In 2006 Charkaoui launched a successful challenge to the security certificate, condemned by the UN Committee against Torture and in the Supreme Court of Canada, which deemed the legislation unconstitutional. In response, the Conservative government revamped the legislation in 2007, introducing a “special advocate” into the certificate process, maintaining the fundamental structure of the legislation, which was reinstated in 2008.

Today, Charkaoui remains under threat of deportation to Morocco, a country where he could face torture. Canada’s attempts to deport Charkaoui to Morocco are in violation of Canada’s commitments under the UN Convention against Torture.

Canada’s security certificate legislation is another key to understanding Canada’s relationship to torture in recent years.

“In Canada, when the security label is applied to people, their humanity is automatically degraded and torture becomes a possibility,” explained Mary Foster, an activist with the Peoples Commission Network, a community coalition opposing Canadian immigration and security policies which undermine human rights. “The trends towards normalizing torture works towards dehumanizing our society, pushing people to think more about their own individual security and not about our collective security.”

Canada has also come under harsh criticism for its treatment of Afghan detainees, many of whom were tortured.

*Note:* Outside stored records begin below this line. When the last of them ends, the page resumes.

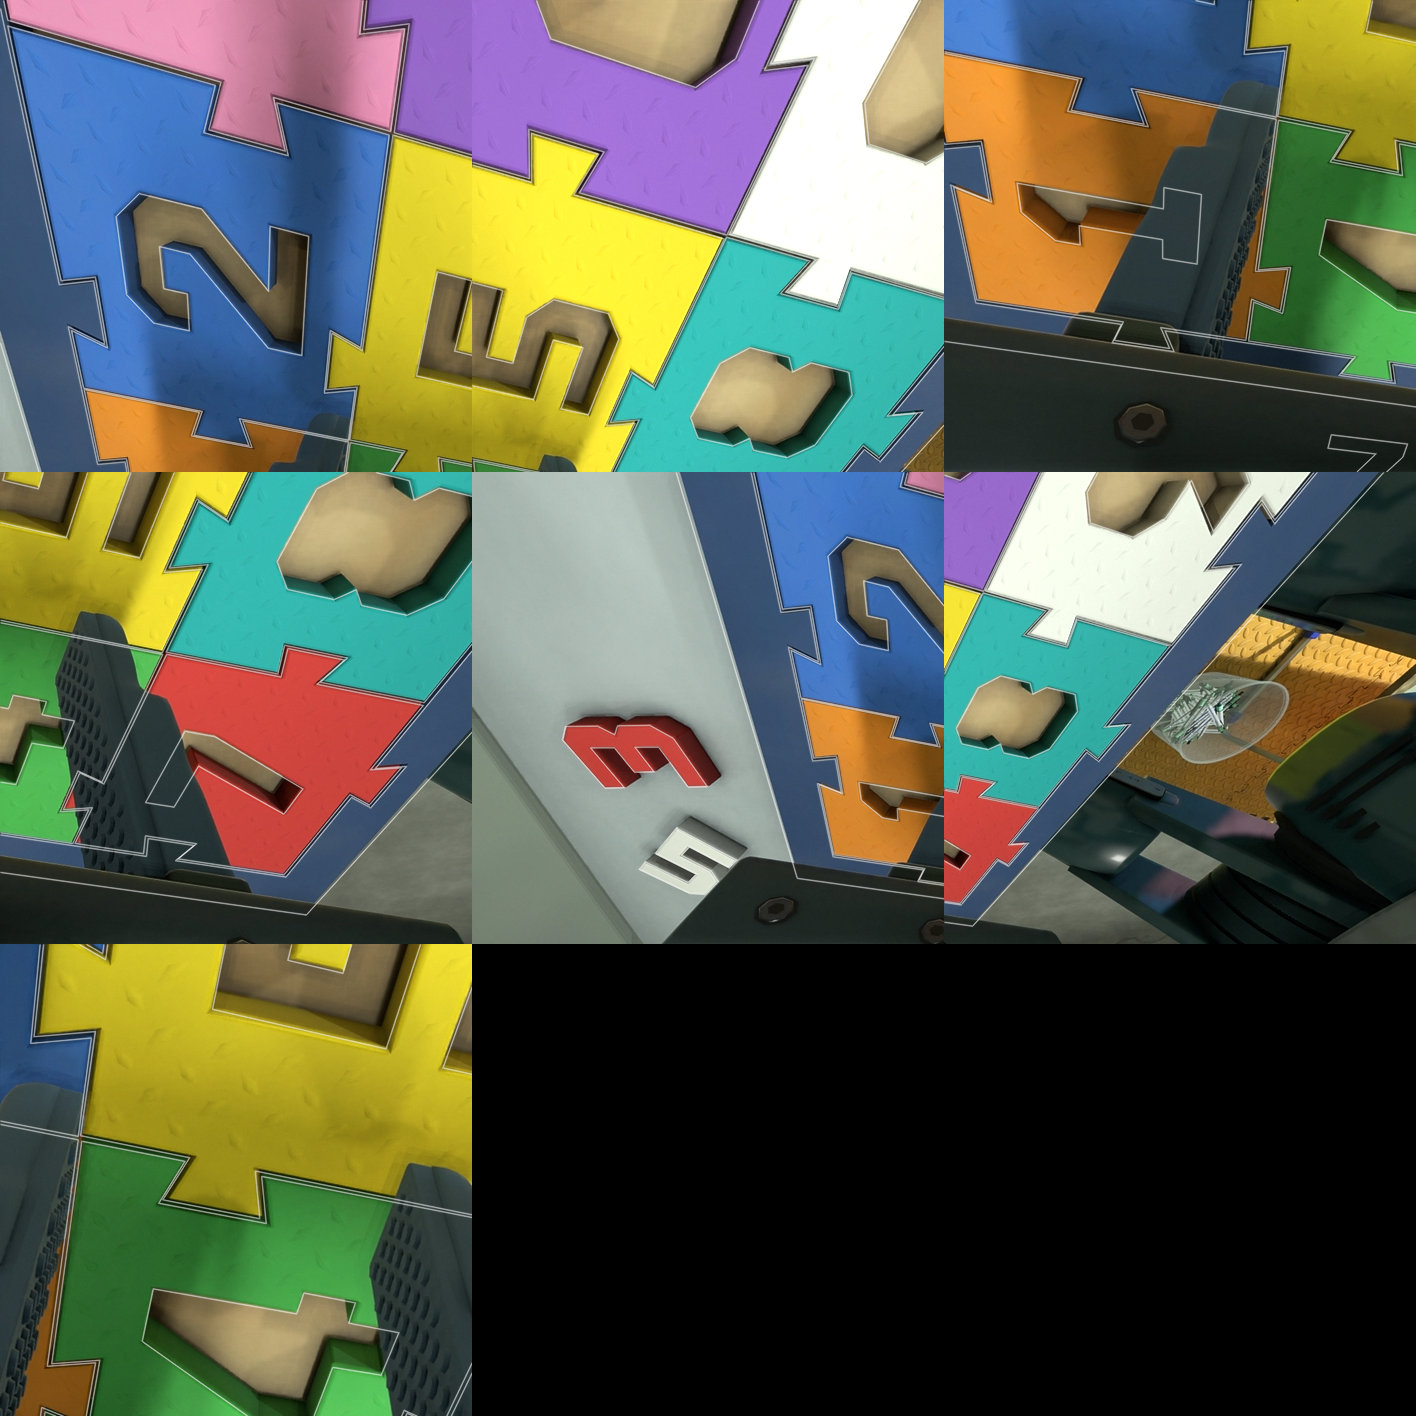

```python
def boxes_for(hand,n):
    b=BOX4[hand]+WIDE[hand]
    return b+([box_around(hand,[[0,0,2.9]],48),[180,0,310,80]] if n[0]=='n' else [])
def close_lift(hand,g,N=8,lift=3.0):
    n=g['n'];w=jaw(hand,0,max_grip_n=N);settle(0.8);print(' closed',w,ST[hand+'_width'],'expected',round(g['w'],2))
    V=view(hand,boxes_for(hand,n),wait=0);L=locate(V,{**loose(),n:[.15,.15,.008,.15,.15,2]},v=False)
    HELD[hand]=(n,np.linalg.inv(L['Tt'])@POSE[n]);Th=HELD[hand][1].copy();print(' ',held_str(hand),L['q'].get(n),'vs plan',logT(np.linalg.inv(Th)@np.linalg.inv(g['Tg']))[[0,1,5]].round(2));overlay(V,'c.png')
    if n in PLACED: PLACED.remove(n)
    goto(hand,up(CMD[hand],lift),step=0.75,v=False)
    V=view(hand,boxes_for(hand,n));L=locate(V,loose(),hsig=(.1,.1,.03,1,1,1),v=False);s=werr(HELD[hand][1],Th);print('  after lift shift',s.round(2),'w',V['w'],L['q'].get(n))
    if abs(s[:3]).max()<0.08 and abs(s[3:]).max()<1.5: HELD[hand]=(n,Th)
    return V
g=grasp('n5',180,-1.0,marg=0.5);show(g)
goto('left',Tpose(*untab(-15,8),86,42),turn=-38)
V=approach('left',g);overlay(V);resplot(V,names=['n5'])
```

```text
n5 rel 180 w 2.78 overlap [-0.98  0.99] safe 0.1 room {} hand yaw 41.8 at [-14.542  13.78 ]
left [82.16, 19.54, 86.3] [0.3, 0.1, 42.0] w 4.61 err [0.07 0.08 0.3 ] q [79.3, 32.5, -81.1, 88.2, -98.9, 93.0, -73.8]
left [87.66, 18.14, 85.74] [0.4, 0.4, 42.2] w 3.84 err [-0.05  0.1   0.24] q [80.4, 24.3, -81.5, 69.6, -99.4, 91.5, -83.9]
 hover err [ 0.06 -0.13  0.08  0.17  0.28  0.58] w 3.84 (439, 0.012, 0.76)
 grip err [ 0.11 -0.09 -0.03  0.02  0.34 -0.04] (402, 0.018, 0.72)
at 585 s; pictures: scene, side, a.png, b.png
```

In 2008, after torture testimonials were collected from multiple prisoners, Amnesty International launched a lawsuit against the Canadian government which would permanently halt the transfer of Afghan detainees to Afghan prisons.

“In Afghan prisons torture is rampant and systematic, [and] in our view it’s very likely that a good number of those who are transferred from Canadian custody into the Afghan prison system will end up being tortured,” explained Alex Neve, the secretary general of Amnesty International’s section in Canada, in 2008. “If the risk of torture is a real one, which Amnesty believes it is, it’s incumbent upon Canada and it’s actually a matter of international legal obligation not to hand the prisoners over.”

Amnesty’s case on Afghan torture is now pending at the Military Police Complaints Commission, which launched a series of public hearings on the issue last month.

The hearings are centered on whether Canada knowingly transferred prisoners to torturers in Afghanistan.

In Ottawa, the Conservative government is attempting to secure a court injunction to halt public hearings scheduled to continue this fall.

Other tales of torture, told by Canadians Maher Arar and Abdullah Almalki, who were tortured in Syrian prisons, are accompanied by silence from Canadian officials.

“As a nation we need to face up to the reality of our complicity in torture,” stated Alex Neve of Amnesty International, whom this reporter reached by telephone.

Canada is a signatory to the 1984 UN Convention against Torture. Even so, the actions of Canadian governments contradict the anti-torture convention.

“Torture itself, as well as stories about torture, are actually meant to teach us something,” said Razack. “Stories meant to teach us who belongs to the national community and who doesn’t, so you get massive numbers of people who think that Muslims do not belong to the national community and are not deserving of their fundamental rights—and that really is the damage of torture.”